Ilyana could not stand it anymore. She leapt up and hurried off into the crowd, knowing Karolla would not follow.

She promptly careened into a man.

“I beg your pardon,” she gasped, preparing to bolt.

Her victim chuckled. “If only I had that much energy. You’re Ilyana Arkhanov, aren’t you?”

Stuck, Ilyana slanted a glance up at him. He was the man Owen had been talking to. He had a pleasant face and an open expression, and like all adults, he looked old. Not old like dying-old, because she knew that here on Earth most people lived for a long long time without ever looking like Elders, but so old that Ilyana couldn’t quite imagine that she herself would ever be
that
old. But he looked approachable. “Yes,” she agreed. “I’m sorry, I don’t remember you.”
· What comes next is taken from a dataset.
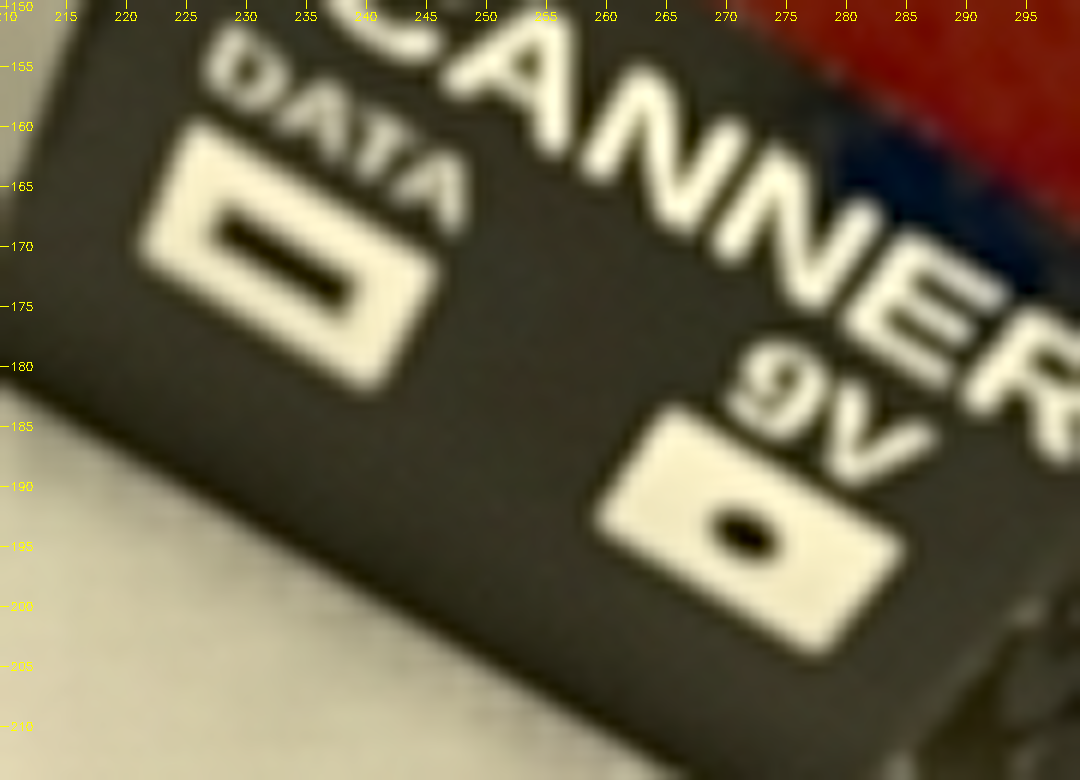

“No reason you should. I won’t embarrass you by telling you how young you were and how much you’ve grown since I saw you last.” He grinned, and, tentatively, Ilyana grinned back. “I’m David ben Unbutu, by the way. Pleased to meet you.”

“Pleased to meet you,” Ilyana echoed. “Do you know M. Zerentous? Are you one of the new actors?”

“I know Ginny better than Owen, and no, I’m not an actor. I’m—well, it looks as if I’ll be traveling with you. I’ve done that before, when the company went to Rhui.”

“Oh,” said Ilyana, enlightened. “I think I sort of maybe remember you. Didn’t you—aren’t you the one who painted the portraits of Tess Soerensen and Bakhtiian, in Jeds? I used to come watch you paint.”

Now he really smiled, so that it creased his face with warmth. “You knocked over the easel once while Tess was doing a sitting.”

Ilyana giggled. “Only because I tripped. I didn’t mean to, and it ruined the painting, but then you said you had barely started and it didn’t matter.”

“In fact, when I started over, I realized that I’d had the wrong image in my mind, so really I should thank you for it. It’s as if you knocked my preconceived notions to the ground and made me rethink them.”